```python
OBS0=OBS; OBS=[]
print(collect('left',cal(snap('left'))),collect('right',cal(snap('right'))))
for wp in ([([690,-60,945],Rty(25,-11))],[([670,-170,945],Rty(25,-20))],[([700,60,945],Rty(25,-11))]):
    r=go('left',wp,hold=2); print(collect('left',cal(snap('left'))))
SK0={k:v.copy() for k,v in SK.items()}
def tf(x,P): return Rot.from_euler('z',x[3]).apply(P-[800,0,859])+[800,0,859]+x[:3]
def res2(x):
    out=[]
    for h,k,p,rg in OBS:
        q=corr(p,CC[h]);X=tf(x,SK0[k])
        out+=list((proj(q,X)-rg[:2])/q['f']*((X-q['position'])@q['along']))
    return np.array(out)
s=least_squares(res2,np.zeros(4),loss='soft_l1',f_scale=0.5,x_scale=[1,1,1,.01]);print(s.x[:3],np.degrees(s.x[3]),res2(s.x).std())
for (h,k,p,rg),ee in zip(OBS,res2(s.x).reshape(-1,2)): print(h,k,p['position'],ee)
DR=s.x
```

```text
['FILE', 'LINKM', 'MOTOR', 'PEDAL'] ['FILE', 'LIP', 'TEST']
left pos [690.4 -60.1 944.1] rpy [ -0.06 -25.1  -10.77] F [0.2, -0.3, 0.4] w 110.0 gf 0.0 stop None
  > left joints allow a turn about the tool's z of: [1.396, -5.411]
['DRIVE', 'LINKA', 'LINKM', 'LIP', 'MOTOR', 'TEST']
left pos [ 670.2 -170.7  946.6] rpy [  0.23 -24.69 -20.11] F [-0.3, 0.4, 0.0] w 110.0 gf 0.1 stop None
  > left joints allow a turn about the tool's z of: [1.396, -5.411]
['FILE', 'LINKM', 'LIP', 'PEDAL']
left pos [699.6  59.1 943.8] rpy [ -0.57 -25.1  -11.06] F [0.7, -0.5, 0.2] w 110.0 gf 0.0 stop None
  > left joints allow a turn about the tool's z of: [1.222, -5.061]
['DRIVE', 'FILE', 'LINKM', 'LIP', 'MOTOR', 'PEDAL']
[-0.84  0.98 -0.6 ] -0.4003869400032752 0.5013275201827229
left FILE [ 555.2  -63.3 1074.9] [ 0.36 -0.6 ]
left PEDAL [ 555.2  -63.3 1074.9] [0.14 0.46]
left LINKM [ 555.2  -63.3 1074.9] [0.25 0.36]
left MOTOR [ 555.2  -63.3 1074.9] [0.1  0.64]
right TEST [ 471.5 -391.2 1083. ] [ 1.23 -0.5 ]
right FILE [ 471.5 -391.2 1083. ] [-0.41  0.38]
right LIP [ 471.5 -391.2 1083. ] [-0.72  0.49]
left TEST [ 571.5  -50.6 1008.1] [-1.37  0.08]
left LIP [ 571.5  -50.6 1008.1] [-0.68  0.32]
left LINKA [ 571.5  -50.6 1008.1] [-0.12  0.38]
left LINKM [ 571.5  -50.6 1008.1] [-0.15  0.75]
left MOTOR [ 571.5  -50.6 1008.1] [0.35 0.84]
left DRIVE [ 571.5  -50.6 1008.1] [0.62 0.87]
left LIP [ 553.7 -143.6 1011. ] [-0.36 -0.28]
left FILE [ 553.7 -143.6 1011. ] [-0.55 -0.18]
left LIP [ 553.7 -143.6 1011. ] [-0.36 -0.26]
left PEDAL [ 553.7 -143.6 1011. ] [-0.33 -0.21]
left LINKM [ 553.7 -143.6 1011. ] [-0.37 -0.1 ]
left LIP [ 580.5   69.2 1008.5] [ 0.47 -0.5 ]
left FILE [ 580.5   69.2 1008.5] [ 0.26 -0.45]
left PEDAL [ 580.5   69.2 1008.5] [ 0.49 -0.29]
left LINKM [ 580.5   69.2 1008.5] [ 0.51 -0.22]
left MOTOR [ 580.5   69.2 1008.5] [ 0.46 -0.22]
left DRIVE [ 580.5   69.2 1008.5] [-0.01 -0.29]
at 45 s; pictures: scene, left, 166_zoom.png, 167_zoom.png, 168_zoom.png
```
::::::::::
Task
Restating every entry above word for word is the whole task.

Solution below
```python
OBS0=OBS; OBS=[]
print(collect('left',cal(snap('left'))),collect('right',cal(snap('right'))))
for wp in ([([690,-60,945],Rty(25,-11))],[([670,-170,945],Rty(25,-20))],[([700,60,945],Rty(25,-11))]):
    r=go('left',wp,hold=2); print(collect('left',cal(snap('left'))))
SK0={k:v.copy() for k,v in SK.items()}
def tf(x,P): return Rot.from_euler('z',x[3]).apply(P-[800,0,859])+[800,0,859]+x[:3]
def res2(x):
    out=[]
    for h,k,p,rg in OBS:
        q=corr(p,CC[h]);X=tf(x,SK0[k])
        out+=list((proj(q,X)-rg[:2])/q['f']*((X-q['position'])@q['along']))
    return np.array(out)
s=least_squares(res2,np.zeros(4),loss='soft_l1',f_scale=0.5,x_scale=[1,1,1,.01]);print(s.x[:3],np.degrees(s.x[3]),res2(s.x).std())
for (h,k,p,rg),ee in zip(OBS,res2(s.x).reshape(-1,2)): print(h,k,p['position'],ee)
DR=s.x
```

```text
['FILE', 'LINKM', 'MOTOR', 'PEDAL'] ['FILE', 'LIP', 'TEST']
left pos [690.4 -60.1 944.1] rpy [ -0.06 -25.1  -10.77] F [0.2, -0.3, 0.4] w 110.0 gf 0.0 stop None
  > left joints allow a turn about the tool's z of: [1.396, -5.411]
['DRIVE', 'LINKA', 'LINKM', 'LIP', 'MOTOR', 'TEST']
left pos [ 670.2 -170.7  946.6] rpy [  0.23 -24.69 -20.11] F [-0.3, 0.4, 0.0] w 110.0 gf 0.1 stop None
  > left joints allow a turn about the tool's z of: [1.396, -5.411]
['FILE', 'LINKM', 'LIP', 'PEDAL']
left pos [699.6  59.1 943.8] rpy [ -0.57 -25.1  -11.06] F [0.7, -0.5, 0.2] w 110.0 gf 0.0 stop None
  > left joints allow a turn about the tool's z of: [1.222, -5.061]
['DRIVE', 'FILE', 'LINKM', 'LIP', 'MOTOR', 'PEDAL']
[-0.84  0.98 -0.6 ] -0.4003869400032752 0.5013275201827229
left FILE [ 555.2  -63.3 1074.9] [ 0.36 -0.6 ]
left PEDAL [ 555.2  -63.3 1074.9] [0.14 0.46]
left LINKM [ 555.2  -63.3 1074.9] [0.25 0.36]
left MOTOR [ 555.2  -63.3 1074.9] [0.1  0.64]
right TEST [ 471.5 -391.2 1083. ] [ 1.23 -0.5 ]
right FILE [ 471.5 -391.2 1083. ] [-0.41  0.38]
right LIP [ 471.5 -391.2 1083. ] [-0.72  0.49]
left TEST [ 571.5  -50.6 1008.1] [-1.37  0.08]
left LIP [ 571.5  -50.6 1008.1] [-0.68  0.32]
left LINKA [ 571.5  -50.6 1008.1] [-0.12  0.38]
left LINKM [ 571.5  -50.6 1008.1] [-0.15  0.75]
left MOTOR [ 571.5  -50.6 1008.1] [0.35 0.84]
left DRIVE [ 571.5  -50.6 1008.1] [0.62 0.87]
left LIP [ 553.7 -143.6 1011. ] [-0.36 -0.28]
left FILE [ 553.7 -143.6 1011. ] [-0.55 -0.18]
left LIP [ 553.7 -143.6 1011. ] [-0.36 -0.26]
left PEDAL [ 553.7 -143.6 1011. ] [-0.33 -0.21]
left LINKM [ 553.7 -143.6 1011. ] [-0.37 -0.1 ]
left LIP [ 580.5   69.2 1008.5] [ 0.47 -0.5 ]
left FILE [ 580.5   69.2 1008.5] [ 0.26 -0.45]
left PEDAL [ 580.5   69.2 1008.5] [ 0.49 -0.29]
left LINKM [ 580.5   69.2 1008.5] [ 0.51 -0.22]
left MOTOR [ 580.5   69.2 1008.5] [ 0.46 -0.22]
left DRIVE [ 580.5   69.2 1008.5] [-0.01 -0.29]
at 45 s; pictures: scene, left, 166_zoom.png, 167_zoom.png, 168_zoom.png
```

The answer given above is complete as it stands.